Москва впечатляла. Когда Димитри услышал, сколько людей называют ее домом, он сперва не поверил своим ушам. Потом, уже на земле, глядя на здания, в каждом из которых жило столько же людей, сколько можно было насчитать в небольшом городке его родного мира, князь понял, что рассказы о городе не были преувеличением, никто не пытался посмеяться над наивным чужаком и накормить его баснями. О Москве говорили правду: она оказалась огромным, никогда не спящим городом, полным противоречий, к счастью, не касавшихся князя и бывших заботой президента Московии.
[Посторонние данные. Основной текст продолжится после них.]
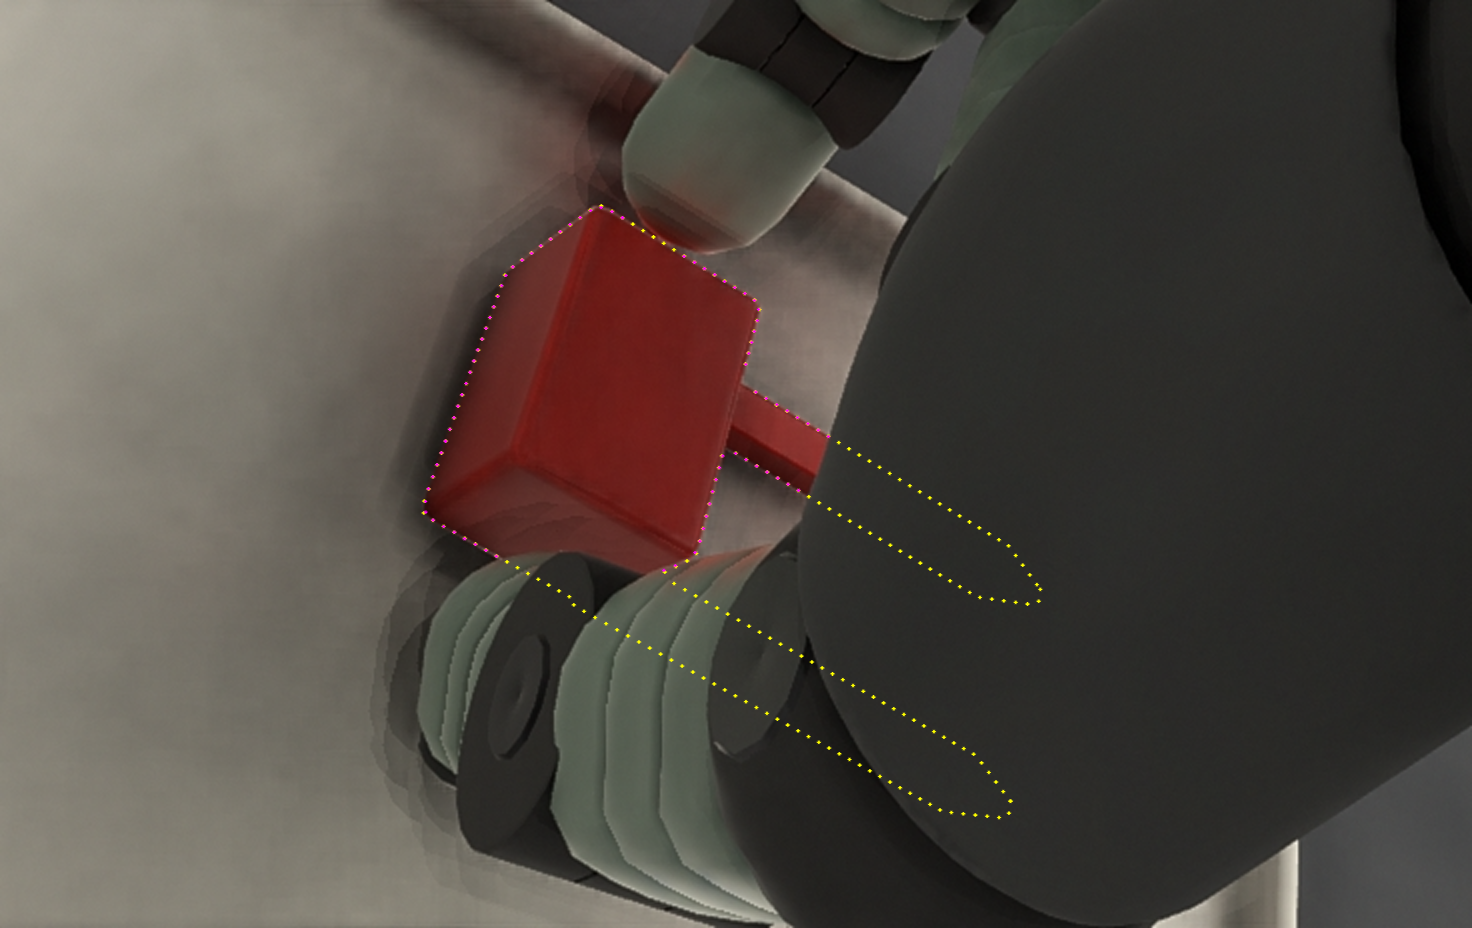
Андрей Эмергов ждал его в крепости, бывшей сердцем этого чужого города. Димитри узнал храм и площадь: он видел их в альбоме, привезенном на Кэл-Алар.
Если правитель этой страны хотел поразить Димитри роскошью и мощью, то у него ничего не вышло. Местный роскошный фарфор и кружевную серебряную утварь Димитри уже видел и дома, дорогая ткань столового белья, чай свежего урожая и изящное печенье, приготовленное по сложному рецепту, ему были известны по рассказам, хоть и из вторых рук, обстановка тоже была знакома, все по тому же альбому. По-настоящему его удивил только сам собеседник. Димитри до этой встречи не мог и вообразить себе настолько неудачной композиции из манер мелкого купца, провинциального дворянина из выскочек и обычного грабителя. Даже простым и внятным требованиям кодекса вольных охотников моря поведение этого человека не вполне отвечало. Кошмарная сословная мешанина Нового мира заставляла задуматься. В ней этот человек мог оказаться главой страны, а гвардейцам маркиза сворачивали шеи, как скоту, по счету - просто за пропавших своих, не разбирая причастности. И это, возможно, делали люди, чьи предки давали личную присягу царю. Так что приходилось принимать собеседника всерьез, кем бы он ни был и как бы ни выглядел.
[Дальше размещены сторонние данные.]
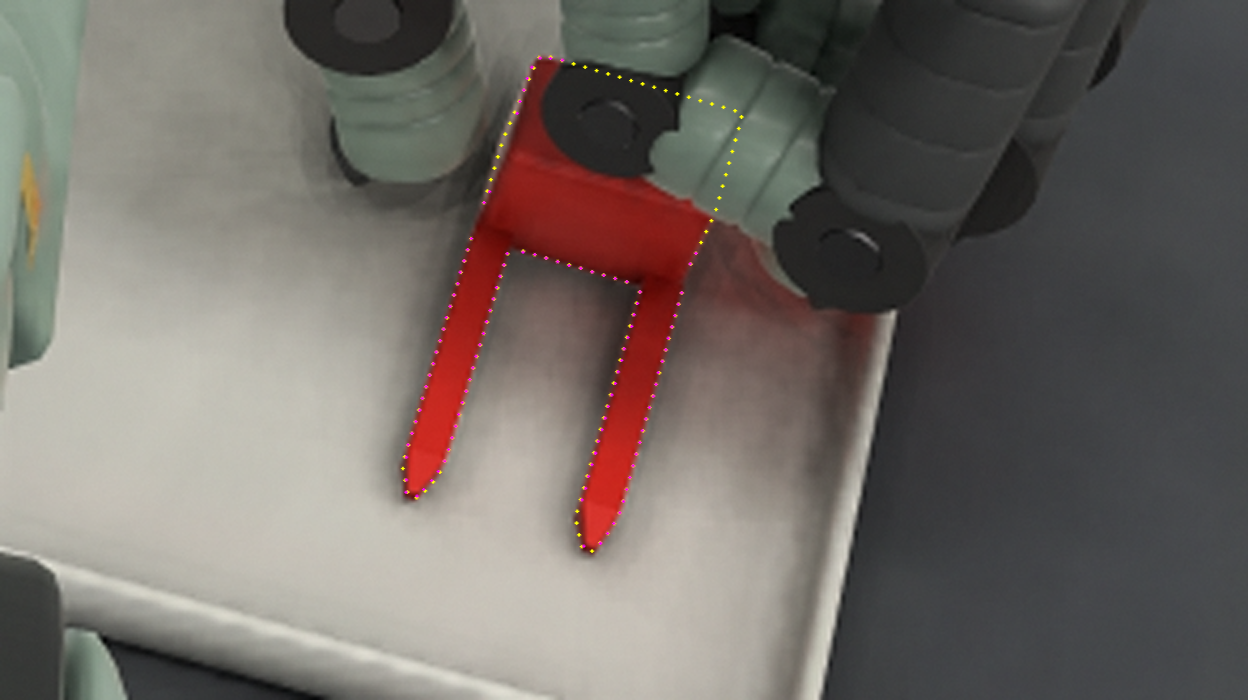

Князь не поверил обещаниям Эмергова, но говорить детально о политике Озерного края он был не готов. Пока не готов. Встреча закончилась заверениями в уважении друг к другу и готовности договариваться, для первого раза это было уже очень хорошо. Теперь оставалось еще одно дело, ради которого Димитри и ехал в Москву. Он хотел выполнить поручение императора в полной мере и, значит, должен был говорить с местными на их родном языке. Димитри смотрел в окно самобеглой повозки на город и людей и думал, что не хотел бы здесь жить. Слишком уж много народу, как в городах Южного Хаата, и как наверняка скоро будет на Ддайг. Его везли в плотном потоке машин в Московский университет - место, где местные учили свою молодежь своим знаниям и умениям. Нет, не магическим, речь шла о практических умениях, что в Саалан передаются внутри цехов и гильдий. И вот, один из людей, преподававших там местный язык местным же, согласился поделиться своими знаниями с чужаком.